General Electric’s industrial performance was nothing short of excellent, in our opinion. For starters, industrial segment revenue jumped 14% on impressive double-digit organic growth (11%). Importantly, orders followed suit. Infrastructure orders, for example, advanced 20%, with equipment orders up nearly 30% and services up 11%. On an organic basis, orders increased 14%, outpacing organic top-line expansion. Industrial segment orders from growth markets also did quite well, jumping 21% in the period. We think the industrial segment order strength at GE is a significant positive data point as it relates to the health of the global economy.
CEO Jeffrey Immelt on GE’s first-quarter conference call:
“Orders were robust off a very high base. Orders growth was broad-based. Equipment was up 29%, Service was up 11%, emerging markets grew by 24% and organic orders growth was up 14%. We’re benefiting from several macro themes: global infrastructure investment, health care access, gas conversion and favorable transportation and energy markets…commercial (aviation) engine orders of $1.6 billion were up 36%, driven by strong orders for GE90, CFM56 and CF-6 engines”
Honeywell’s report was equally as impressive as GE’s. The company experienced a 7% jump in first-quarter sales, with almost all of it coming from organic means. Honeywell noted particular strength in its long-cycle businesses, namely commercial aerospace and UOP. In aerospace specifically, the firm indicated that commercial original equipment demand advanced 22%, with 18 percentage points of that growth organically based. In the company’s Performance Materials and Technologies segment (where UOP resides), sales advanced an impressive 19% (12 percentage points coming from organic means). Such strong growth prompted Honeywell to raise its bottom-line expectations for the full-year.
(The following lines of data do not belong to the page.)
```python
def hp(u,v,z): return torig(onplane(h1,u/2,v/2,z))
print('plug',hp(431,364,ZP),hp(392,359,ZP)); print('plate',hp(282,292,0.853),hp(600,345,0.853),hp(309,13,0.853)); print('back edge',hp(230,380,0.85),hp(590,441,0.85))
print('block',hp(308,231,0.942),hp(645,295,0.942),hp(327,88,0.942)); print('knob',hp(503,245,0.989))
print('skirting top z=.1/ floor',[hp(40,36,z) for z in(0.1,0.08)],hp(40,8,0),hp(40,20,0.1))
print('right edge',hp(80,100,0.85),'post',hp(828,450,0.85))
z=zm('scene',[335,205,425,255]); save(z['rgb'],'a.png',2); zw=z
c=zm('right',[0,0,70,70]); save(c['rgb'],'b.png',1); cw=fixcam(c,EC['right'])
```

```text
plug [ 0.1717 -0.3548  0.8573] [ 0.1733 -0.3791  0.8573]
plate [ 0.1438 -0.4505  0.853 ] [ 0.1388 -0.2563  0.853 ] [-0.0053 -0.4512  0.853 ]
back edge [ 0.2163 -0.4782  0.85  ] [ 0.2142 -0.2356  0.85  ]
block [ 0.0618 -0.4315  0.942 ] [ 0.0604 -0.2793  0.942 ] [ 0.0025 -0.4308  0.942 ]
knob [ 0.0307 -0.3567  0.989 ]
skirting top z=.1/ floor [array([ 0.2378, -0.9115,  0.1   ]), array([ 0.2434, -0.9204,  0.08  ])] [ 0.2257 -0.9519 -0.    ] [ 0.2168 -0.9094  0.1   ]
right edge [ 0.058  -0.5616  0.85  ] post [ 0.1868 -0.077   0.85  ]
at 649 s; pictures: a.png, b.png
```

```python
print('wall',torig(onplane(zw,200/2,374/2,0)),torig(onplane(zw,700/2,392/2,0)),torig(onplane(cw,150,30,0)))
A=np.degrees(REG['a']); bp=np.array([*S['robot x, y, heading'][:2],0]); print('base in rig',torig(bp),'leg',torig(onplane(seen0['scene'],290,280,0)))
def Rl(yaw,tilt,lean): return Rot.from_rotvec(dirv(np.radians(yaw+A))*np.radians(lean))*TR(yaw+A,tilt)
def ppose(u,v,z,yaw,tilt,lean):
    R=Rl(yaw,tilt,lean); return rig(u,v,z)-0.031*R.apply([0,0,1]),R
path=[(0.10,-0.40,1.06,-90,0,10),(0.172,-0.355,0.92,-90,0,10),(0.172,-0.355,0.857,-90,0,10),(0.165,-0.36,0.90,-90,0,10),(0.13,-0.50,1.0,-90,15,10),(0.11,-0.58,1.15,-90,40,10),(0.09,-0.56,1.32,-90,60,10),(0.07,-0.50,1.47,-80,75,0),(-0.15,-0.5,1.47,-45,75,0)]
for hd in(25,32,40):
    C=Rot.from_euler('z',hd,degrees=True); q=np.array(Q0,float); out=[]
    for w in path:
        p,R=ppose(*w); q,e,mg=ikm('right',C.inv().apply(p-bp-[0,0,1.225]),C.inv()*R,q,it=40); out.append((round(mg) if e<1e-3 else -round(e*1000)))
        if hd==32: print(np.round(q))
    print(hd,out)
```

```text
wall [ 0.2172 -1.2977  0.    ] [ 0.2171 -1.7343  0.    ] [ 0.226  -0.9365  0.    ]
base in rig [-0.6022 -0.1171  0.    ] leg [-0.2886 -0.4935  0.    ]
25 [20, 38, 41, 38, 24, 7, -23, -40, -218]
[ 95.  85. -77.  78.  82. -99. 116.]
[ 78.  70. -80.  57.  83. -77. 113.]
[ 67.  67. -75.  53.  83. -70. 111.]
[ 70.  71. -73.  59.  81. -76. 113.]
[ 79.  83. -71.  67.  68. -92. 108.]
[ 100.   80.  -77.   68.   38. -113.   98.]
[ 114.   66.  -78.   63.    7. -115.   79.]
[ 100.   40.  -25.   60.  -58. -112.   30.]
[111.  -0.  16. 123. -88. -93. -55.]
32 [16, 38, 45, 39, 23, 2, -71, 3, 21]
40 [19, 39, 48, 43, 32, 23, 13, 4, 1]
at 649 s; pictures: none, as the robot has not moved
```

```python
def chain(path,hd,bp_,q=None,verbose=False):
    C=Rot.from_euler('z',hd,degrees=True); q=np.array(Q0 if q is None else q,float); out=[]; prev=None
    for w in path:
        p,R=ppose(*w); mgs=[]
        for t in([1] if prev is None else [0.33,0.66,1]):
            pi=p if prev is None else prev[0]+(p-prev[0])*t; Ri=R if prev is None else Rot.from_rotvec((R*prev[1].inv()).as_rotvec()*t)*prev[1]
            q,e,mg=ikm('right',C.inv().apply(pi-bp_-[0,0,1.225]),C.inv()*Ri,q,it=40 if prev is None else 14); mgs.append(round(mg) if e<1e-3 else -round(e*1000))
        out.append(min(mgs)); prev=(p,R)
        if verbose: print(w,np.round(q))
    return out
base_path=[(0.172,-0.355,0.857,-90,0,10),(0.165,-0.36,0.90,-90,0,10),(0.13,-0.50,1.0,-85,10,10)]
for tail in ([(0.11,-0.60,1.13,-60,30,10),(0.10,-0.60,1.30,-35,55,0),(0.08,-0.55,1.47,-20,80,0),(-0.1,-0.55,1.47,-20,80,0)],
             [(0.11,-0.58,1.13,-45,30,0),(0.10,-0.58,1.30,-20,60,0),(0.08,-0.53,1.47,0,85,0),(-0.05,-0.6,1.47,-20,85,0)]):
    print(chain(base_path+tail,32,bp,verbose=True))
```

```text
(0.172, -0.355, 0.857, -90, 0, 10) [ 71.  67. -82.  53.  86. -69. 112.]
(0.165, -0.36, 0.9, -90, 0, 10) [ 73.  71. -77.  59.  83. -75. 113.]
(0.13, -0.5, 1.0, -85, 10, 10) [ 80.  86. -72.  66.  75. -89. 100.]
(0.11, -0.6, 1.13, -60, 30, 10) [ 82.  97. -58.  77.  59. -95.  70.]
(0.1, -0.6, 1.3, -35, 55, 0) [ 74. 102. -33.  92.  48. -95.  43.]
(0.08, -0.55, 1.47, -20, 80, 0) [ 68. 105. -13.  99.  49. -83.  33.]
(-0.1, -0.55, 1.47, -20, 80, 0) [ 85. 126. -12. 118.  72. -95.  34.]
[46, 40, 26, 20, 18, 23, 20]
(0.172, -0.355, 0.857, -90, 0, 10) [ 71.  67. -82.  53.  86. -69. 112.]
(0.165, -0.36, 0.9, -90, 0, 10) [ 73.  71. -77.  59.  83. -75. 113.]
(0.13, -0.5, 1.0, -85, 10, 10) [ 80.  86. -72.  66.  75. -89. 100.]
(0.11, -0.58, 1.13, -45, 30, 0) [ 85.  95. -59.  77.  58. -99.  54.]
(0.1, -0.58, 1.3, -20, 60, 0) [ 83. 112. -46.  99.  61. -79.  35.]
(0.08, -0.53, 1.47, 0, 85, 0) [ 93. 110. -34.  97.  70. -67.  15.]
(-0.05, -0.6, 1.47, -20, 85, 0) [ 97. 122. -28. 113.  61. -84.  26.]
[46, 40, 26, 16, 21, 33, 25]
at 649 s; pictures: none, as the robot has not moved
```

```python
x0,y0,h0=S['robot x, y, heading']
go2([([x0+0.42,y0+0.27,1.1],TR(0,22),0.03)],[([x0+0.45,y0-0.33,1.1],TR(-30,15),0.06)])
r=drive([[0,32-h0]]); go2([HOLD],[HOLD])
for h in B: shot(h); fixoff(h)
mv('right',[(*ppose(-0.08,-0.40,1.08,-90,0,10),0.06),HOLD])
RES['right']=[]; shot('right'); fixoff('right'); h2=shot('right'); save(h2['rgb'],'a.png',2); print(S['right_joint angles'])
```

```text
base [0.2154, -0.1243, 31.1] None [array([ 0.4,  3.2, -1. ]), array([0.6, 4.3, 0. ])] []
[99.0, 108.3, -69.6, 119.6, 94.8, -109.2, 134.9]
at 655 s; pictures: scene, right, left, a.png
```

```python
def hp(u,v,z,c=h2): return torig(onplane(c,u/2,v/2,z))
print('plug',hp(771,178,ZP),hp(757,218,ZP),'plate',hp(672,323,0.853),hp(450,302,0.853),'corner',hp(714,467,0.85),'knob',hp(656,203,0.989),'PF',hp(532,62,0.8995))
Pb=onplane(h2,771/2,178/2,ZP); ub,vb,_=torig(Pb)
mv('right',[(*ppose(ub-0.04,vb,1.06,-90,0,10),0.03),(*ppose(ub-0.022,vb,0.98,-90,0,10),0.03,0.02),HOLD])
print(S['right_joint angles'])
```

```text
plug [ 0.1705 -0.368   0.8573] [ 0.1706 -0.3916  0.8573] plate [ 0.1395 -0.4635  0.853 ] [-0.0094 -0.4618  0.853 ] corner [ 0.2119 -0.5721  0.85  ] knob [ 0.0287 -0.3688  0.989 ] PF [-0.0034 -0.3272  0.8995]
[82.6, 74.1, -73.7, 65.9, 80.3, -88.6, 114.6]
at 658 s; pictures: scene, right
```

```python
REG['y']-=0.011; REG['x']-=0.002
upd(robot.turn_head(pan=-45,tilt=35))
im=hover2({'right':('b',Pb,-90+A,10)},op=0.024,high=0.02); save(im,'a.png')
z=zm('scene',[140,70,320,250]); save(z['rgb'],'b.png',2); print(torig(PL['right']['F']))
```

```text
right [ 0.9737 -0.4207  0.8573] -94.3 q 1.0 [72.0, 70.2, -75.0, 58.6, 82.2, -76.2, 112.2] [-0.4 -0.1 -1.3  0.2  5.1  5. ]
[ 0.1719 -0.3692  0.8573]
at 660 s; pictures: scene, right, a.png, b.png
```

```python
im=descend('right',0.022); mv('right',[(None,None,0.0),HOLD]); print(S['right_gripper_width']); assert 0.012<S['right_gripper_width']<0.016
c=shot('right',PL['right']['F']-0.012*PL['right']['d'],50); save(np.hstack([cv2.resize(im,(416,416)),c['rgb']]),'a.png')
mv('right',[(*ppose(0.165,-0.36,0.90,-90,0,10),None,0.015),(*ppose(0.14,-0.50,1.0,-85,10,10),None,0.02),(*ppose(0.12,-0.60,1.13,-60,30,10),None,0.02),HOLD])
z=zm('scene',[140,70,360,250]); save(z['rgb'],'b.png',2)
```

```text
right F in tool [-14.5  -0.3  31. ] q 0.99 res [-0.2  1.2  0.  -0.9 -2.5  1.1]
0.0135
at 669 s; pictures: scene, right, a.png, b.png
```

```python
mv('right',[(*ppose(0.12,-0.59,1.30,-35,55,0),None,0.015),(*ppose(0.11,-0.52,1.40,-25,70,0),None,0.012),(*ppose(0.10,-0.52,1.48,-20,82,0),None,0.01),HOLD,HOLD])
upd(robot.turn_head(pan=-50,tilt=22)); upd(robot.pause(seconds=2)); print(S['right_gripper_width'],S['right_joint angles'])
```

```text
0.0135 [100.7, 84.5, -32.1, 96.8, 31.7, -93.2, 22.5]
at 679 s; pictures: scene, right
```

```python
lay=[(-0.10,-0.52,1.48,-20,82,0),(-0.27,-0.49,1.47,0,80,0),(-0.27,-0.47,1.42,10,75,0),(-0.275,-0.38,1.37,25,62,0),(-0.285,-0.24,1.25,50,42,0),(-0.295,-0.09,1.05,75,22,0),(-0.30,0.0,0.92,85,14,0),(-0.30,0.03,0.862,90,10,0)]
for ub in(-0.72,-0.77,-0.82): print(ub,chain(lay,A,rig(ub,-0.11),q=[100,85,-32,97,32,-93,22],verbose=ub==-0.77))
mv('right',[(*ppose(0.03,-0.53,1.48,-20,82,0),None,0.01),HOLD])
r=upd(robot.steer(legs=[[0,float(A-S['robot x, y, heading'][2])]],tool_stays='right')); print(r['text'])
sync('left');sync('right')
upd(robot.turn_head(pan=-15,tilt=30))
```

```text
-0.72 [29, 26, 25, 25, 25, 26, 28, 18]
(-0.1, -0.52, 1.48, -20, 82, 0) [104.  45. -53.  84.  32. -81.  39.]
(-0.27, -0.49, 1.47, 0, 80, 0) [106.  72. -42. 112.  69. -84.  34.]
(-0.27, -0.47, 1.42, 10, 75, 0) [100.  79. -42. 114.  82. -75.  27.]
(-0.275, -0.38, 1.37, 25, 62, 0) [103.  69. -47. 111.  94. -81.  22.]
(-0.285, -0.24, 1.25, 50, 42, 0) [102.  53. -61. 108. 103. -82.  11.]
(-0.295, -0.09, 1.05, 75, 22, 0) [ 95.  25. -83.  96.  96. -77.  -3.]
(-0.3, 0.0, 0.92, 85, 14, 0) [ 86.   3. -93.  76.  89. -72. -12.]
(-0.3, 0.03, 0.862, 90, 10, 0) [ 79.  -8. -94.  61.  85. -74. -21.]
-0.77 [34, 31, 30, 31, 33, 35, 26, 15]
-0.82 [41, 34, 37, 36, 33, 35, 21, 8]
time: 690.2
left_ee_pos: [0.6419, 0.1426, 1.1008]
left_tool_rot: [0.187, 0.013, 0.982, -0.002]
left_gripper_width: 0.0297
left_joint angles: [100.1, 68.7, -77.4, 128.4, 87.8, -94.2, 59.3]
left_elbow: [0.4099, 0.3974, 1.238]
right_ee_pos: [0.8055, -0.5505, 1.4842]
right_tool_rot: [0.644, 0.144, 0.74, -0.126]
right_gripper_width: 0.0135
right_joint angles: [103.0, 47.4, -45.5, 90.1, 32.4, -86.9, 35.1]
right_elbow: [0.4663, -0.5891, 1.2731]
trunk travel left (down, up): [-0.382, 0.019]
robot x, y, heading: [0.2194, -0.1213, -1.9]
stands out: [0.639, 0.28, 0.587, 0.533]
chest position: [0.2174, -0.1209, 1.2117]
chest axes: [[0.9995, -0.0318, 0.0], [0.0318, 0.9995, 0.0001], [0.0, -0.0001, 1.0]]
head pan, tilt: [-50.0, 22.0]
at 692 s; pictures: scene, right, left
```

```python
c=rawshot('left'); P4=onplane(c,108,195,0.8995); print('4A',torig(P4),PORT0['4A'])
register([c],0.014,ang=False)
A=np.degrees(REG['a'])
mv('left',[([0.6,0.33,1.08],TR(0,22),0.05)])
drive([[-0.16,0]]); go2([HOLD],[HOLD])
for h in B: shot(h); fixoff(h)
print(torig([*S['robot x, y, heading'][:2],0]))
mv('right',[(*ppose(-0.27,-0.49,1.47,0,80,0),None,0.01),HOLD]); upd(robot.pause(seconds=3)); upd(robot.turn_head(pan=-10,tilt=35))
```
CEO David Cote on Honeywell’s first-quarter conference call:
“So in summary, we’re off to a great start in 2012 despite the more challenging macro environment. And while our shorter-cycle businesses have seen an impact from the slowdowns in Europe and China, we’re encouraged by the strength we’re seeing in the U.S., other high-growth regions and long-cycle. New product introductions have also helped our shorter-cycle businesses grow faster than the markets served, which, coupled with accelerating growth in our longer-cycle businesses, is leading to top-tier organic growth.”
All things considered, we remain enthused by the reports we’ve seen thus far during first-quarter earnings season, and we are reiterating our view that aerospace is still one of the most attractive places to be within the industrial sector and the broader market as a whole.